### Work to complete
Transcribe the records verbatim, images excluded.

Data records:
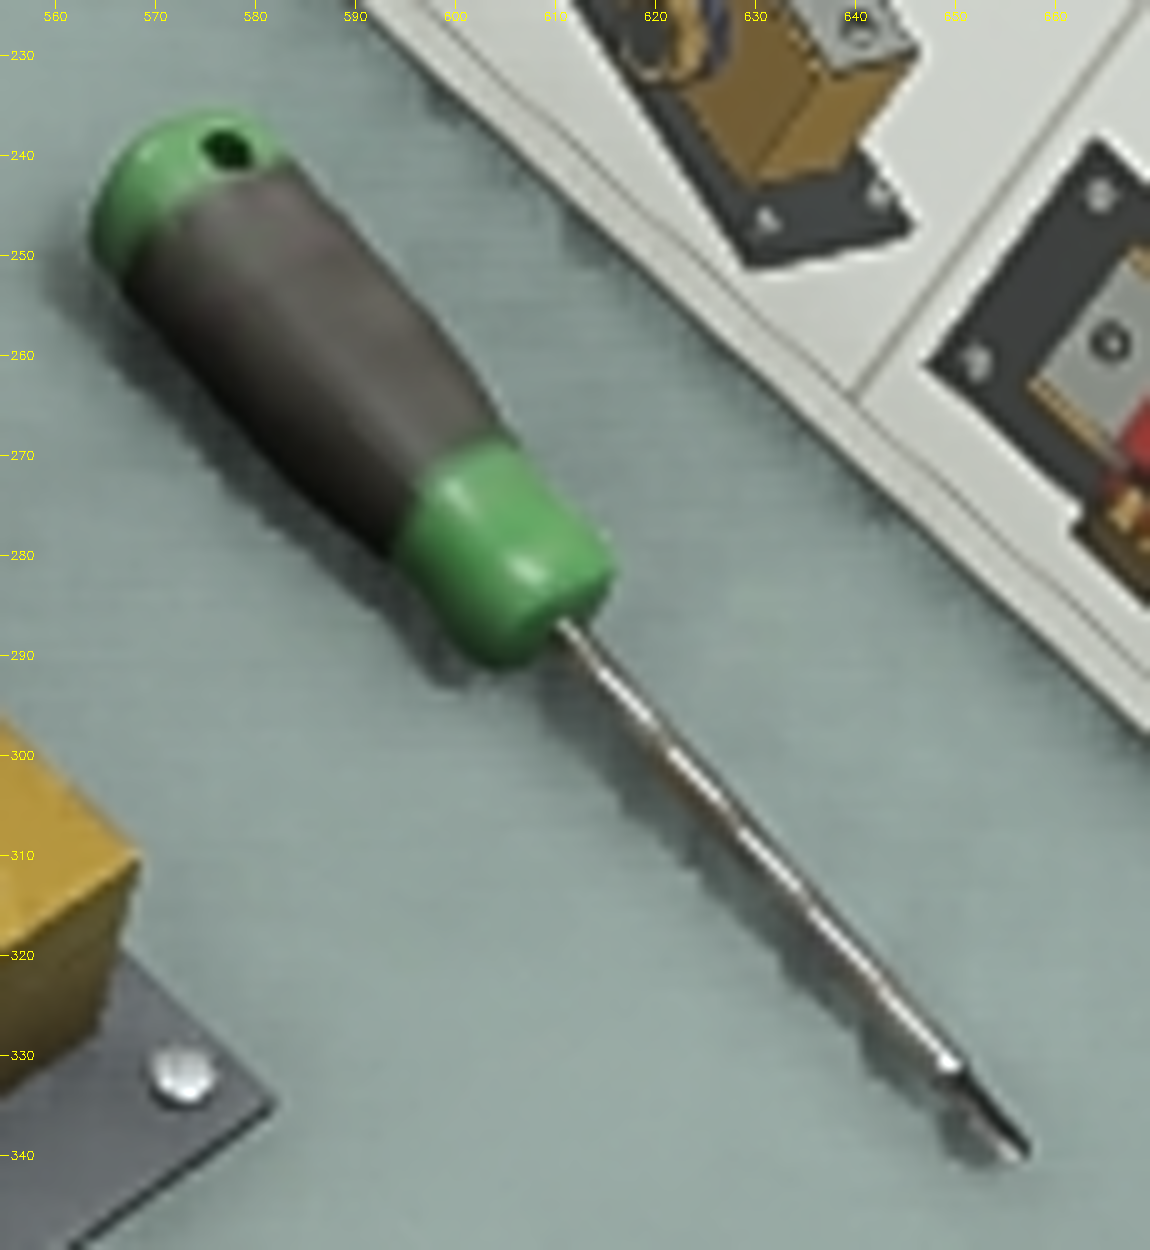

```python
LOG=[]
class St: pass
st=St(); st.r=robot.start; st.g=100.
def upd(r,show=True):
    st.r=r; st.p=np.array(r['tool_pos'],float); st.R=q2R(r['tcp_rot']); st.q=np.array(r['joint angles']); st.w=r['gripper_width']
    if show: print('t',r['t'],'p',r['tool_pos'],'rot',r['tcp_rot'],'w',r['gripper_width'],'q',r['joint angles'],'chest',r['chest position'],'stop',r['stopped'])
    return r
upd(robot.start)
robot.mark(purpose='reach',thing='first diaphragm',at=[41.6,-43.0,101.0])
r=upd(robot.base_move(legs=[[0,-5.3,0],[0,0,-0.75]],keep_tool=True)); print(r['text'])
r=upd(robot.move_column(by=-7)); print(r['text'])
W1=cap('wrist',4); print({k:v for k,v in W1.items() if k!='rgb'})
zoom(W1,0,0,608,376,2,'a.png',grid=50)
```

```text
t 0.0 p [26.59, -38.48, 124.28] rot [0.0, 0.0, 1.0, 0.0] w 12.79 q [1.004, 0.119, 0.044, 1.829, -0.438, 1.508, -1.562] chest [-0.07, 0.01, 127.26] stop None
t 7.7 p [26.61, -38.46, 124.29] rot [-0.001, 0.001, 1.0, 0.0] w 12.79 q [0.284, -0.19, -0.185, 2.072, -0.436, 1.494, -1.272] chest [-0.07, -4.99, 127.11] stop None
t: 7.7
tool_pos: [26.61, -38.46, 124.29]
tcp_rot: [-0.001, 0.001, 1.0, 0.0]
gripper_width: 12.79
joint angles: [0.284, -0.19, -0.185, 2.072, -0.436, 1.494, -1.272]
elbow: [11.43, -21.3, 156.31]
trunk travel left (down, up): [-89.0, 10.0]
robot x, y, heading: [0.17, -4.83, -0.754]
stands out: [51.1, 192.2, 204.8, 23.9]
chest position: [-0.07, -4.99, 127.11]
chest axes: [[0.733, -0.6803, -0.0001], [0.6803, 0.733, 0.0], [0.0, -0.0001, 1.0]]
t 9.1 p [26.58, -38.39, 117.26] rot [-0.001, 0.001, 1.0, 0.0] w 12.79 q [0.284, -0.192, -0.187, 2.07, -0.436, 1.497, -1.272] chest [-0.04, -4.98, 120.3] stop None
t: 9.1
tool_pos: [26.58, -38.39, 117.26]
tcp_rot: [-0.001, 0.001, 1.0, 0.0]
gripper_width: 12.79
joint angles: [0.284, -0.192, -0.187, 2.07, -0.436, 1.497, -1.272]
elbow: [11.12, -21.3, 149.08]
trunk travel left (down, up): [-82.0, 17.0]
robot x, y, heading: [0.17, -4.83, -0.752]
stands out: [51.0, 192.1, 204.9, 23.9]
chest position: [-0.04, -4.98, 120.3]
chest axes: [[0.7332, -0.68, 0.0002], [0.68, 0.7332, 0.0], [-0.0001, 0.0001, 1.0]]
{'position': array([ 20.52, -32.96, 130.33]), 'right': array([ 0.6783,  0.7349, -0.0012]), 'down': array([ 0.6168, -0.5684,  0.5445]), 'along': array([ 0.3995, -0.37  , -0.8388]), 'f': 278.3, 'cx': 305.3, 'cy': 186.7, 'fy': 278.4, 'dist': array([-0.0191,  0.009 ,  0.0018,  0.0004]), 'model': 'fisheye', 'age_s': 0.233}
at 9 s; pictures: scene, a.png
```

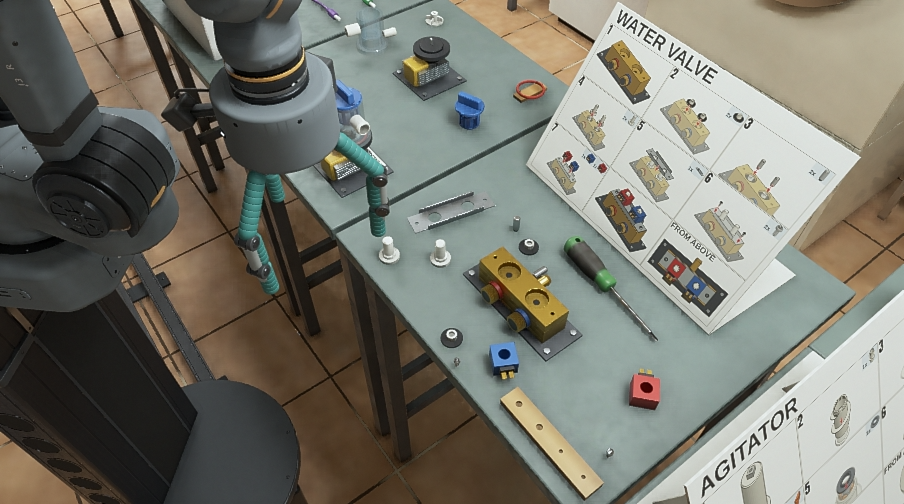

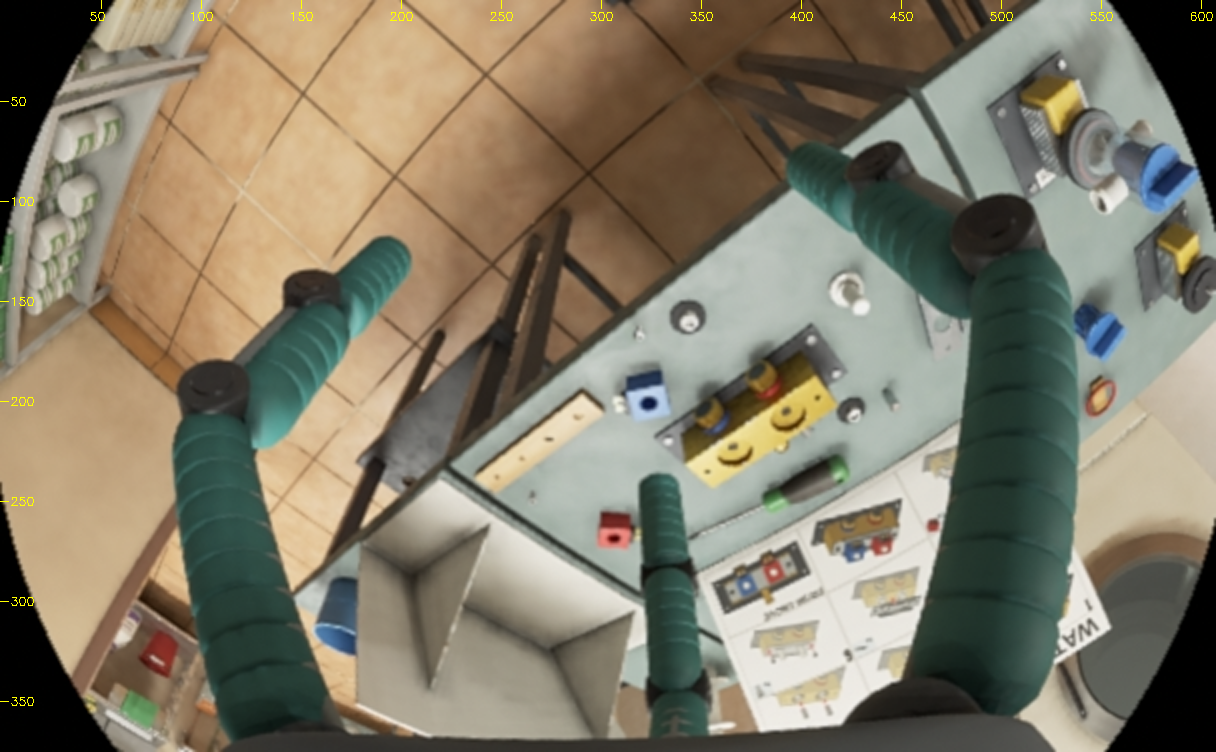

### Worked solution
```python
LOG=[]
class St: pass
st=St(); st.r=robot.start; st.g=100.
def upd(r,show=True):
    st.r=r; st.p=np.array(r['tool_pos'],float); st.R=q2R(r['tcp_rot']); st.q=np.array(r['joint angles']); st.w=r['gripper_width']
    if show: print('t',r['t'],'p',r['tool_pos'],'rot',r['tcp_rot'],'w',r['gripper_width'],'q',r['joint angles'],'chest',r['chest position'],'stop',r['stopped'])
    return r
upd(robot.start)
robot.mark(purpose='reach',thing='first diaphragm',at=[41.6,-43.0,101.0])
r=upd(robot.base_move(legs=[[0,-5.3,0],[0,0,-0.75]],keep_tool=True)); print(r['text'])
r=upd(robot.move_column(by=-7)); print(r['text'])
W1=cap('wrist',4); print({k:v for k,v in W1.items() if k!='rgb'})
zoom(W1,0,0,608,376,2,'a.png',grid=50)
```

```text
t 0.0 p [26.59, -38.48, 124.28] rot [0.0, 0.0, 1.0, 0.0] w 12.79 q [1.004, 0.119, 0.044, 1.829, -0.438, 1.508, -1.562] chest [-0.07, 0.01, 127.26] stop None
t 7.7 p [26.61, -38.46, 124.29] rot [-0.001, 0.001, 1.0, 0.0] w 12.79 q [0.284, -0.19, -0.185, 2.072, -0.436, 1.494, -1.272] chest [-0.07, -4.99, 127.11] stop None
t: 7.7
tool_pos: [26.61, -38.46, 124.29]
tcp_rot: [-0.001, 0.001, 1.0, 0.0]
gripper_width: 12.79
joint angles: [0.284, -0.19, -0.185, 2.072, -0.436, 1.494, -1.272]
elbow: [11.43, -21.3, 156.31]
trunk travel left (down, up): [-89.0, 10.0]
robot x, y, heading: [0.17, -4.83, -0.754]
stands out: [51.1, 192.2, 204.8, 23.9]
chest position: [-0.07, -4.99, 127.11]
chest axes: [[0.733, -0.6803, -0.0001], [0.6803, 0.733, 0.0], [0.0, -0.0001, 1.0]]
t 9.1 p [26.58, -38.39, 117.26] rot [-0.001, 0.001, 1.0, 0.0] w 12.79 q [0.284, -0.192, -0.187, 2.07, -0.436, 1.497, -1.272] chest [-0.04, -4.98, 120.3] stop None
t: 9.1
tool_pos: [26.58, -38.39, 117.26]
tcp_rot: [-0.001, 0.001, 1.0, 0.0]
gripper_width: 12.79
joint angles: [0.284, -0.192, -0.187, 2.07, -0.436, 1.497, -1.272]
elbow: [11.12, -21.3, 149.08]
trunk travel left (down, up): [-82.0, 17.0]
robot x, y, heading: [0.17, -4.83, -0.752]
stands out: [51.0, 192.1, 204.9, 23.9]
chest position: [-0.04, -4.98, 120.3]
chest axes: [[0.7332, -0.68, 0.0002], [0.68, 0.7332, 0.0], [-0.0001, 0.0001, 1.0]]
{'position': array([ 20.52, -32.96, 130.33]), 'right': array([ 0.6783,  0.7349, -0.0012]), 'down': array([ 0.6168, -0.5684,  0.5445]), 'along': array([ 0.3995, -0.37  , -0.8388]), 'f': 278.3, 'cx': 305.3, 'cy': 186.7, 'fy': 278.4, 'dist': array([-0.0191,  0.009 ,  0.0018,  0.0004]), 'model': 'fisheye', 'age_s': 0.233}
at 9 s; pictures: scene, a.png
```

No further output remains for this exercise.